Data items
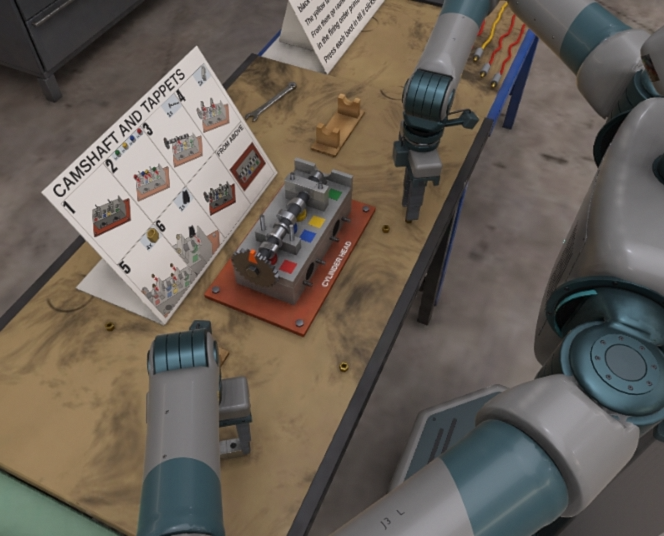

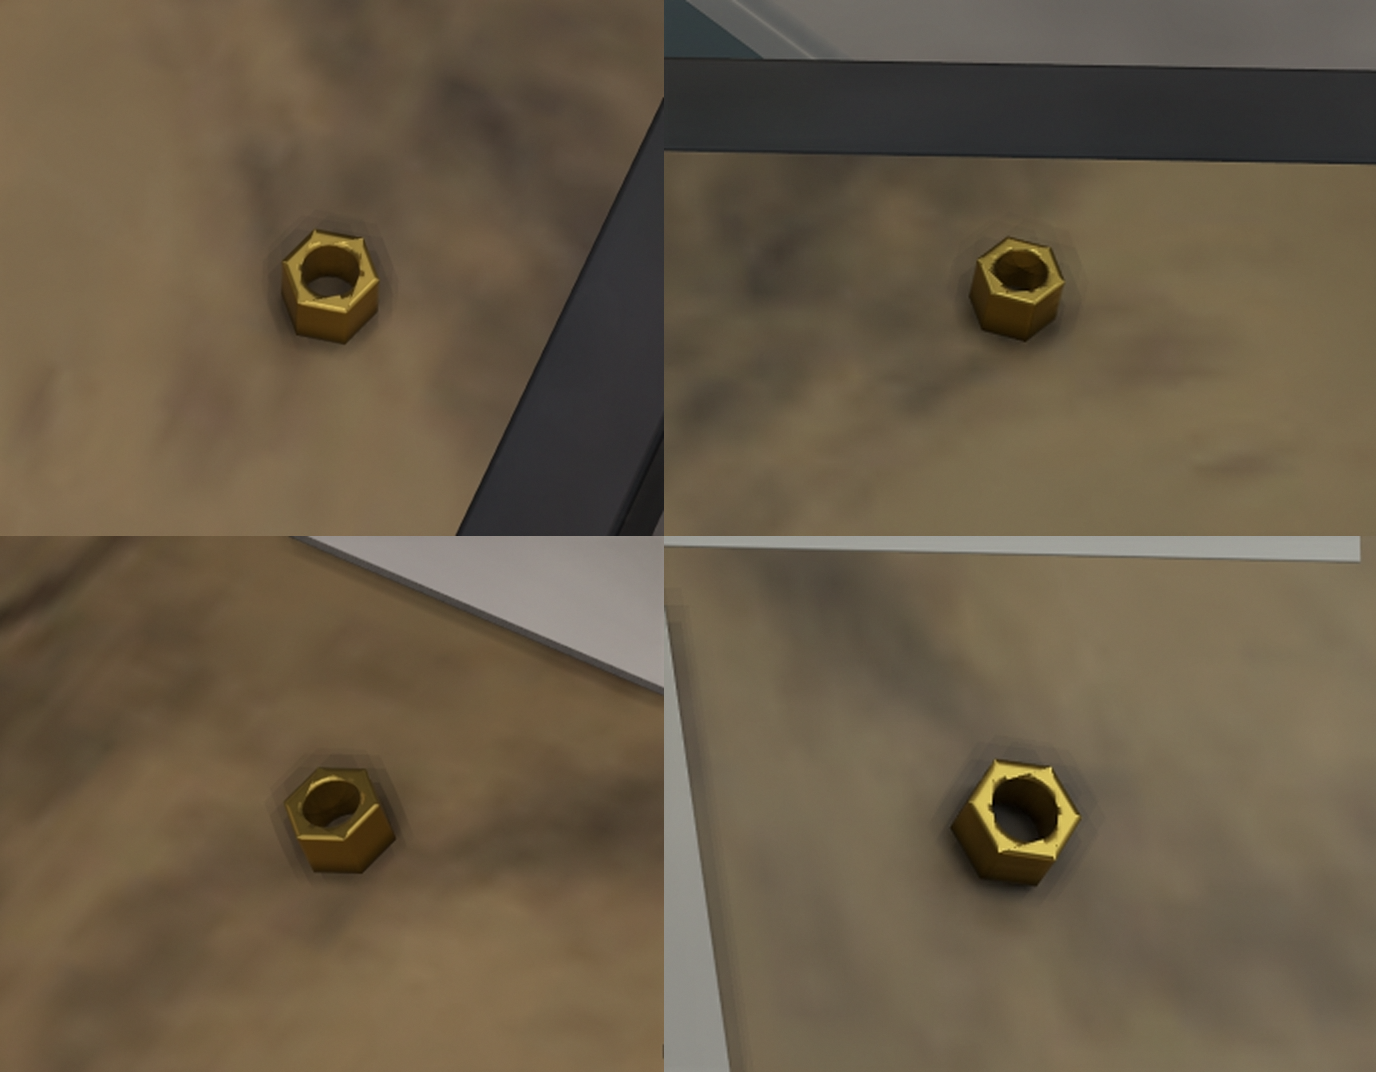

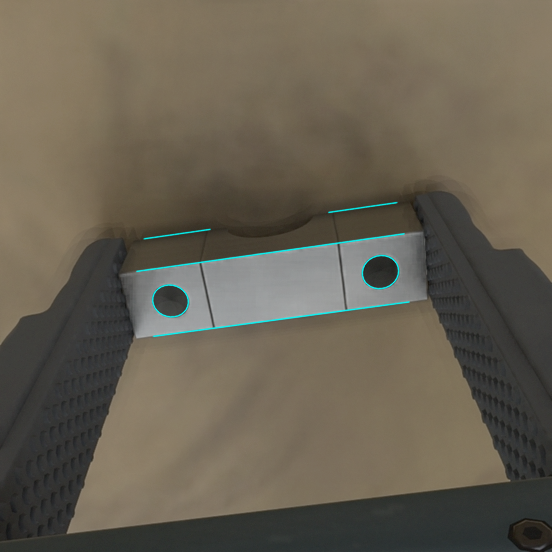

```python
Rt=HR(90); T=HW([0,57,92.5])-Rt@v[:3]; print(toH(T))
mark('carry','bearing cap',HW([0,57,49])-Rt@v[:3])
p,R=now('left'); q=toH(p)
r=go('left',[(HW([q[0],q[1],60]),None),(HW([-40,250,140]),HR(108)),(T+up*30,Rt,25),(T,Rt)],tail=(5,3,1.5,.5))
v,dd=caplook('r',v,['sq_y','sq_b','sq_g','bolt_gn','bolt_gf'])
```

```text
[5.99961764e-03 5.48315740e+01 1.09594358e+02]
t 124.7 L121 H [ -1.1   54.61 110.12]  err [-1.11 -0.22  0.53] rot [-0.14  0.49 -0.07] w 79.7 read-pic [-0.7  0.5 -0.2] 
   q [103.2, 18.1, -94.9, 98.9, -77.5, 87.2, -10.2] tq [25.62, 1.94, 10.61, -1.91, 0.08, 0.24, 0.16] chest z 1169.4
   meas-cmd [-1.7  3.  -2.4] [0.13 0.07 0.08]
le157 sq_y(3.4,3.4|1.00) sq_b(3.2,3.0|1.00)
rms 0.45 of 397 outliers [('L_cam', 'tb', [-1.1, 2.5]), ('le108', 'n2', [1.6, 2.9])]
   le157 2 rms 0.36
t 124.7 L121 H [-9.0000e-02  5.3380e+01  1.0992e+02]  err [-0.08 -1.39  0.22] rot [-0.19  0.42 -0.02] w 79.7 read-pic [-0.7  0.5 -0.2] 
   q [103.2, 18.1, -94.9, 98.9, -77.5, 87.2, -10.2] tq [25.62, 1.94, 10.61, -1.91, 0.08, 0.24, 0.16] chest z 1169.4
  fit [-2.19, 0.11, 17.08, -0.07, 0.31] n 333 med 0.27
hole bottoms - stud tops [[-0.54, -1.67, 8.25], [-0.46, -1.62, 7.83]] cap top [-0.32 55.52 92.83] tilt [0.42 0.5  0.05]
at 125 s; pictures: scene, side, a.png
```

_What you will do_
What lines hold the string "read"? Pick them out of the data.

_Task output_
t 124.7 L121 H [ -1.1   54.61 110.12]  err [-1.11 -0.22  0.53] rot [-0.14  0.49 -0.07] w 79.7 read-pic [-0.7  0.5 -0.2] 
t 124.7 L121 H [-9.0000e-02  5.3380e+01  1.0992e+02]  err [-0.08 -1.39  0.22] rot [-0.19  0.42 -0.02] w 79.7 read-pic [-0.7  0.5 -0.2] 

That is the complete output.